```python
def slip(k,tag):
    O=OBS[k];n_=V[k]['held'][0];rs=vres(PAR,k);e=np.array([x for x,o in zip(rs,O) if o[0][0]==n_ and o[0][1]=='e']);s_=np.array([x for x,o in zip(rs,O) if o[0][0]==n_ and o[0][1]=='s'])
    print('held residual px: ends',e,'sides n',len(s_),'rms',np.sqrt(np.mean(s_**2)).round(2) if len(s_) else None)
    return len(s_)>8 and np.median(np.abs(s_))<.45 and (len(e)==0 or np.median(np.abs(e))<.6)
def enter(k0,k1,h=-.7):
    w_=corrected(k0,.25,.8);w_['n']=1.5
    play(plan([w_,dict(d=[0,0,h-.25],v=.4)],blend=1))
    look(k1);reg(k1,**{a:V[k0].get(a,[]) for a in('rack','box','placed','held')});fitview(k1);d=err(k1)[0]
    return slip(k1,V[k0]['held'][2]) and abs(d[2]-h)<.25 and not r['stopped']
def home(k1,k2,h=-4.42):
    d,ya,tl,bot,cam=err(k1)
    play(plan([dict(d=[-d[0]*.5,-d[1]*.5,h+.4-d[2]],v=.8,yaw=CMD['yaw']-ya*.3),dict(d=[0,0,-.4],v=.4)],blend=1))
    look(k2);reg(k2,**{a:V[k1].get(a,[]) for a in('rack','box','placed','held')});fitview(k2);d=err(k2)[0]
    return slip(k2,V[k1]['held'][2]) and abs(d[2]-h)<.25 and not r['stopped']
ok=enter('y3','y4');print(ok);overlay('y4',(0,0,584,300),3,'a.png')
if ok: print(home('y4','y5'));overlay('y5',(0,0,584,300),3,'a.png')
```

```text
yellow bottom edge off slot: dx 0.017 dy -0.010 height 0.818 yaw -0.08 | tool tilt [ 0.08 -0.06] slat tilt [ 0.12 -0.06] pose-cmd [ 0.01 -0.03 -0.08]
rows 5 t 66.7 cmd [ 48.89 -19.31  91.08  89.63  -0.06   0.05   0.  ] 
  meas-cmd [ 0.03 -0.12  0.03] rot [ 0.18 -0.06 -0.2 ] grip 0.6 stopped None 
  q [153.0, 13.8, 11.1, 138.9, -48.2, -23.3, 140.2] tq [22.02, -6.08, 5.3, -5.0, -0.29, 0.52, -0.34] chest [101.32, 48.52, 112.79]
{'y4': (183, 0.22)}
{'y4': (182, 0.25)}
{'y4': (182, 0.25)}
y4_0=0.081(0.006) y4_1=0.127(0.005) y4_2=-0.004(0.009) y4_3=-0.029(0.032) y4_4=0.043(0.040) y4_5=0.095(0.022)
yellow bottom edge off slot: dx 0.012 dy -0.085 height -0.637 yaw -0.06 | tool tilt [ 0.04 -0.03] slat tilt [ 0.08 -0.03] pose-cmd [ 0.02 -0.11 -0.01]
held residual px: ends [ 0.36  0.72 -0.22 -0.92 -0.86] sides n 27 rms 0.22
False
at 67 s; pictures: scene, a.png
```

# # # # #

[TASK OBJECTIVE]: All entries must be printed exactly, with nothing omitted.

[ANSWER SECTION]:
```python
def slip(k,tag):
    O=OBS[k];n_=V[k]['held'][0];rs=vres(PAR,k);e=np.array([x for x,o in zip(rs,O) if o[0][0]==n_ and o[0][1]=='e']);s_=np.array([x for x,o in zip(rs,O) if o[0][0]==n_ and o[0][1]=='s'])
    print('held residual px: ends',e,'sides n',len(s_),'rms',np.sqrt(np.mean(s_**2)).round(2) if len(s_) else None)
    return len(s_)>8 and np.median(np.abs(s_))<.45 and (len(e)==0 or np.median(np.abs(e))<.6)
def enter(k0,k1,h=-.7):
    w_=corrected(k0,.25,.8);w_['n']=1.5
    play(plan([w_,dict(d=[0,0,h-.25],v=.4)],blend=1))
    look(k1);reg(k1,**{a:V[k0].get(a,[]) for a in('rack','box','placed','held')});fitview(k1);d=err(k1)[0]
    return slip(k1,V[k0]['held'][2]) and abs(d[2]-h)<.25 and not r['stopped']
def home(k1,k2,h=-4.42):
    d,ya,tl,bot,cam=err(k1)
    play(plan([dict(d=[-d[0]*.5,-d[1]*.5,h+.4-d[2]],v=.8,yaw=CMD['yaw']-ya*.3),dict(d=[0,0,-.4],v=.4)],blend=1))
    look(k2);reg(k2,**{a:V[k1].get(a,[]) for a in('rack','box','placed','held')});fitview(k2);d=err(k2)[0]
    return slip(k2,V[k1]['held'][2]) and abs(d[2]-h)<.25 and not r['stopped']
ok=enter('y3','y4');print(ok);overlay('y4',(0,0,584,300),3,'a.png')
if ok: print(home('y4','y5'));overlay('y5',(0,0,584,300),3,'a.png')
```

```text
yellow bottom edge off slot: dx 0.017 dy -0.010 height 0.818 yaw -0.08 | tool tilt [ 0.08 -0.06] slat tilt [ 0.12 -0.06] pose-cmd [ 0.01 -0.03 -0.08]
rows 5 t 66.7 cmd [ 48.89 -19.31  91.08  89.63  -0.06   0.05   0.  ] 
  meas-cmd [ 0.03 -0.12  0.03] rot [ 0.18 -0.06 -0.2 ] grip 0.6 stopped None 
  q [153.0, 13.8, 11.1, 138.9, -48.2, -23.3, 140.2] tq [22.02, -6.08, 5.3, -5.0, -0.29, 0.52, -0.34] chest [101.32, 48.52, 112.79]
{'y4': (183, 0.22)}
{'y4': (182, 0.25)}
{'y4': (182, 0.25)}
y4_0=0.081(0.006) y4_1=0.127(0.005) y4_2=-0.004(0.009) y4_3=-0.029(0.032) y4_4=0.043(0.040) y4_5=0.095(0.022)
yellow bottom edge off slot: dx 0.012 dy -0.085 height -0.637 yaw -0.06 | tool tilt [ 0.04 -0.03] slat tilt [ 0.08 -0.03] pose-cmd [ 0.02 -0.11 -0.01]
held residual px: ends [ 0.36  0.72 -0.22 -0.92 -0.86] sides n 27 rms 0.22
False
at 67 s; pictures: scene, a.png
```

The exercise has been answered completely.